Who are the real radicals in New START debate?

 In Nuclear Weapons

The debate rages in the Senate on ratification of the New START treaty, as we wait for a vote from the Senate Foreign Relations Committee. The opposition claims that Obama’s vision of a nuclear weapons-free world is utopian, unrealistic and radical. But I think we know who is actually off their rocker on this issue.

The far right has abandoned the rational debate in favor of party politics in the divided Senate. Mitt Romney has made an anti-START agenda the focal point of his future presidential campaign with a fundraising pitch to supporters. Numerous arms-control and foreign policy experts have criticized Romney’s lame OpEds, including members of his own Republican party. Senator Richard Lugar described it as “hyperbolic attack” that “repeats discredited objections and appears unaware of arms control history and context.”

Ultra-conservative fundraising groups like the Heritage Foundation, John Birch Society and Tea-Party-sponsored Liberty Central have begun campaigning against the treaty as well. They share in the hard-right’s nostalgic paranoia about Russian intentions, and refusal to give diplomacy a chance.

Nuclear arms-control expert Kingston Reif sheds light on the Heritage Foundation on Nukes of Hazard:

The degree to which Heritage will say just about anything to cast doubt on New START is pretty amazing, though perhaps not surprising.
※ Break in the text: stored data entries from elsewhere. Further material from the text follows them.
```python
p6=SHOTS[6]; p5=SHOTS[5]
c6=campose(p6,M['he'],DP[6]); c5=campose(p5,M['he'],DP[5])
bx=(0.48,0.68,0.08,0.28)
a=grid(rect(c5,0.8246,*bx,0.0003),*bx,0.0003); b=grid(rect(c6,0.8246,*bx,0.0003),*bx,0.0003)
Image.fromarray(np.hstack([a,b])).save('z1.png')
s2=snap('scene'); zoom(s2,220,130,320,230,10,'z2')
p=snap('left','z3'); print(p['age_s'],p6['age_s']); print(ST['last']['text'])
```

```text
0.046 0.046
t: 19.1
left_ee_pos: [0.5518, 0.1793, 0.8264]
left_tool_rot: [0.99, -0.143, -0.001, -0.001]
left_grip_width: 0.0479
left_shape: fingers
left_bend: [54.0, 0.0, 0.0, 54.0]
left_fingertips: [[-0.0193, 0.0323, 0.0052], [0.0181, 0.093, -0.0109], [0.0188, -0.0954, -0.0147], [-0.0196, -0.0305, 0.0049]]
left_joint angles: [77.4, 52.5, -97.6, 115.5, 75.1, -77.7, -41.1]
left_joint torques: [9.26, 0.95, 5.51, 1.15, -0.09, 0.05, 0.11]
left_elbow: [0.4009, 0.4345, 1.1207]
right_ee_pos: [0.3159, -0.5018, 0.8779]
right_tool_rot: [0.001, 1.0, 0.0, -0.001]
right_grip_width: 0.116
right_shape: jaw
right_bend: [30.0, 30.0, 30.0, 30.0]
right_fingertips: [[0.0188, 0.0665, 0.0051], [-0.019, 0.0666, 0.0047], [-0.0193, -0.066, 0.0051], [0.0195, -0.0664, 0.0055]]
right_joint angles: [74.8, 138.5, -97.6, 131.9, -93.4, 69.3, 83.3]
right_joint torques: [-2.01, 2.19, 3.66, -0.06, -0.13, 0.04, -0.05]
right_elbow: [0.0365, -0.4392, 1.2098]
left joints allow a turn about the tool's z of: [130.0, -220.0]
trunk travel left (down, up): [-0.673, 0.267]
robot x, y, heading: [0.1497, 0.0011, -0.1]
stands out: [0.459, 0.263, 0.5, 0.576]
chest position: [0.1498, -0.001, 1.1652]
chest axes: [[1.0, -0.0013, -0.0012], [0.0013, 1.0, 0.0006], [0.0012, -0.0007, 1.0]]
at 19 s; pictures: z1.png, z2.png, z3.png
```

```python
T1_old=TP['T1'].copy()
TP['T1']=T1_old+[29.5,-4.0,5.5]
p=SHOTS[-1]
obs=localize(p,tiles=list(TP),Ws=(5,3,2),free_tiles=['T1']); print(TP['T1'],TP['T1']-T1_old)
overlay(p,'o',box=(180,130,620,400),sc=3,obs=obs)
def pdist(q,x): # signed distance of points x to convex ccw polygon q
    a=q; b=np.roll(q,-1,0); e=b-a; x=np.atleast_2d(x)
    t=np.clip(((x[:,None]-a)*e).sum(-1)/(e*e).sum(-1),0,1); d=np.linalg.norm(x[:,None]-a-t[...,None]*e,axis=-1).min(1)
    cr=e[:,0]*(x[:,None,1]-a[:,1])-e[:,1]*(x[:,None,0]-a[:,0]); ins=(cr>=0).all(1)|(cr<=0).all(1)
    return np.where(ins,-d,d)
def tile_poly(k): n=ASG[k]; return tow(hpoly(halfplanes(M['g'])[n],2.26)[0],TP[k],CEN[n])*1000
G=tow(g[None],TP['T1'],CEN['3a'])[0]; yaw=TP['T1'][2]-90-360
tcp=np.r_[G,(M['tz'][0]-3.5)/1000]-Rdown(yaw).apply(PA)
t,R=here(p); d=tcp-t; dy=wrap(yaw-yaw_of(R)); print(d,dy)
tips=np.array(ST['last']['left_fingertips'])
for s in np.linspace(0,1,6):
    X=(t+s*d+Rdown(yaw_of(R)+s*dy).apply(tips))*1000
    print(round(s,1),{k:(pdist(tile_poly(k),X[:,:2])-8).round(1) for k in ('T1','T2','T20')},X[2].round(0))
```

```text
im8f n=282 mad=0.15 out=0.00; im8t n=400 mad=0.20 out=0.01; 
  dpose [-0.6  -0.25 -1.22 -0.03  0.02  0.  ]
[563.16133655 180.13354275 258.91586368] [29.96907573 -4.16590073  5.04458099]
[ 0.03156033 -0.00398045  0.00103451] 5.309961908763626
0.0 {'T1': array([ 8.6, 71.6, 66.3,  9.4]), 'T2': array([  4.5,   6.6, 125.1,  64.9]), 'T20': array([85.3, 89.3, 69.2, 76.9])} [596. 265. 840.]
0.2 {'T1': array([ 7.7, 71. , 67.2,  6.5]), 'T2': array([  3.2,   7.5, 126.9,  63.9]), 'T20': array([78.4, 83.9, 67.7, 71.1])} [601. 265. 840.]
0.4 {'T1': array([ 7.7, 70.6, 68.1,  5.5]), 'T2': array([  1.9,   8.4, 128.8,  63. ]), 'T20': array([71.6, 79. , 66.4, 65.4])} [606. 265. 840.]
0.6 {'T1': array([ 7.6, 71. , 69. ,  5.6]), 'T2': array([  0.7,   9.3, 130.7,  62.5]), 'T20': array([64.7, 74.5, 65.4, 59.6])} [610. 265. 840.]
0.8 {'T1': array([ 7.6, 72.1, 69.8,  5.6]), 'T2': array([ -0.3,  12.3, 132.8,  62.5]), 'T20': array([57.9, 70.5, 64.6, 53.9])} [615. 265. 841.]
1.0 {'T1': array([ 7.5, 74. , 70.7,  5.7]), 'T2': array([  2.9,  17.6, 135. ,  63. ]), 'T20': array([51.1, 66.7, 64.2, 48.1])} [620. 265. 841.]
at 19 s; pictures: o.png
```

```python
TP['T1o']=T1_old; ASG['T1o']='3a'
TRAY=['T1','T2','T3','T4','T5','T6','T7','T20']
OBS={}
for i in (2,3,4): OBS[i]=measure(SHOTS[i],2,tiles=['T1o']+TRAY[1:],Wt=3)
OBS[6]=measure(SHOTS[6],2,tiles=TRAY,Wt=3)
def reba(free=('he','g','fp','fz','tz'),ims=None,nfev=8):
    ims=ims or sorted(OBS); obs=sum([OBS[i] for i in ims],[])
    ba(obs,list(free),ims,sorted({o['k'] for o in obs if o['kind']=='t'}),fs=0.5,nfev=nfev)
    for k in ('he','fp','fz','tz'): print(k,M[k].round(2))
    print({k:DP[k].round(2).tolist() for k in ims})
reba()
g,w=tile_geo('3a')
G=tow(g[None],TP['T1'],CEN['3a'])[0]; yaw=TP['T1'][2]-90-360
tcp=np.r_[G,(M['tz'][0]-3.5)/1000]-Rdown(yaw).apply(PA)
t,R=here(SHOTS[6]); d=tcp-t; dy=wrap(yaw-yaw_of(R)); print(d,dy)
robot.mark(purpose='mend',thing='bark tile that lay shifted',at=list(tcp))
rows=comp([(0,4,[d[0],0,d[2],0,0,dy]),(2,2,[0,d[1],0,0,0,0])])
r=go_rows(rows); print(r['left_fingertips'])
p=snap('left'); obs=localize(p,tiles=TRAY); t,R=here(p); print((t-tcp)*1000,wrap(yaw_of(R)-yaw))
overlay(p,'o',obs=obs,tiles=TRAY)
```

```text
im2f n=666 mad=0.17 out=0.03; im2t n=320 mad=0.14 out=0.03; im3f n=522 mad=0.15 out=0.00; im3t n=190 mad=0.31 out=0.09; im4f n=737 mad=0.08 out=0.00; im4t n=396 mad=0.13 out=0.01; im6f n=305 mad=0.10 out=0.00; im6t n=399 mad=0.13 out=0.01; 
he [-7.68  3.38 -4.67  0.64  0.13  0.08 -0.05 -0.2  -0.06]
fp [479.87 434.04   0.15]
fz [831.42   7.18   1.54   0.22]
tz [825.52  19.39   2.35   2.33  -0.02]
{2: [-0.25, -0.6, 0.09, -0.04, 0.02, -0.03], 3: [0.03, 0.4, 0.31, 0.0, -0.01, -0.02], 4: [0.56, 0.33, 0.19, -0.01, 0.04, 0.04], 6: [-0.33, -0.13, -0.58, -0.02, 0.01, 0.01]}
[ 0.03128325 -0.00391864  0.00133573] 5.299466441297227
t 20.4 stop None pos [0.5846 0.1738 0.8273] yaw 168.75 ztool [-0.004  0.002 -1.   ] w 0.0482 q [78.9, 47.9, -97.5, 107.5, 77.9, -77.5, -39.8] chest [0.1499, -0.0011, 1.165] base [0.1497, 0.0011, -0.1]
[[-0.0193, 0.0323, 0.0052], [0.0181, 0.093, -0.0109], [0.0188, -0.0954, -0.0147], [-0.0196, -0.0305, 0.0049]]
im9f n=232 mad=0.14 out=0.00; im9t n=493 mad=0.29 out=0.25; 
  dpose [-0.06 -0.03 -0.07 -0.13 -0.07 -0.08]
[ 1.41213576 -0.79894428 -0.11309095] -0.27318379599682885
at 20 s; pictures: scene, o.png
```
For example, yesterday Peter Brookes stated: “So we will cut our strategic nuclear warhead levels to 1,550, but Russia will keep 2,100.”

…But experts predict Russia’s strategic forces will drop to 1,000 warheads, which is below the 1,550 level of accountable warheads in New START, with or without the treaty. It would be nice if Heritage could at least get its story straight, even if they continue to have a little trouble with the facts!

The administration must secure two-thirds of Senate votes but key support is still missing. Case in point: Senator Joe Lieberman (I-Conn) Chairman of the Senate Homeland Security Committee, an Independent who caucuses with Democrats, says he can’t support the treaty in its current form. “I’d like to be in a position to support it…[but] not yet.” This is crazy – This is a treaty, not a piece of legislation that can be amended, and there are no other forms of the treaty for him to support. So Lieberman, with apparently no specific objections to the treaty, joins currently undecided Republican senators Bob Corker, Scott Brown, Olympia Snowe, Bob Bennett and John McCain, among others.

The good news is that bi-partisan support for the treaty continues to grow. One of the newest supporters, Consensus for American Security, sums it up in their opening statement:

The New START Treaty is a critical and essential first-step. The Consensus demonstrates bipartisan support for efforts to SECURE the world’s current nuclear stockpiles, PREVENT terrorists from getting access to nuclear technologies, and REDUCE the spread of nuclear weapons worldwide.

The START Treaty represents the US national interest. It is the only option that allows us to invest in the nuclear security priorities necessary to confront the threats of today and tomorrow. Building on the successes of President Reagan, the Treaty allows us to control old weapons while supporting our forces and the development of advanced capabilities. Without this Treaty, we will not be able to move forward with new strategic issues that are vital to protecting America.

Tom Daschle, former Senate Democrat leader and member of the Washington think tank, Center for American Progress also spots political motives in treaty opposition. Daschle claims that failing to ratify new START would renew the arms race and encourage states like North Korea to join in, and “American credibility on nuclear issues would evaporate.

The obstacles today to reducing the number of nuclear weapons in the world, the obstacles to increasing this country’s national security, the obstacles to continuing down the path that President Reagan himself first cleared—they are entirely political.

Daschle accuses irrational GOP opposition like Romney of “flirting with nuclear anarchy.” He says Republican senators have a choice:

[they] can choose Mitt Romney or they can choose the entire U.S. military establishment.

Treaty opponents repeatedly claim that the administration’s plans for disarmament are radical. But Obama’s vision is nothing new. In fact, it’s shared by former presidents Reagan, Kennedy and Eisenhower. It doesn’t get more mainstream than that.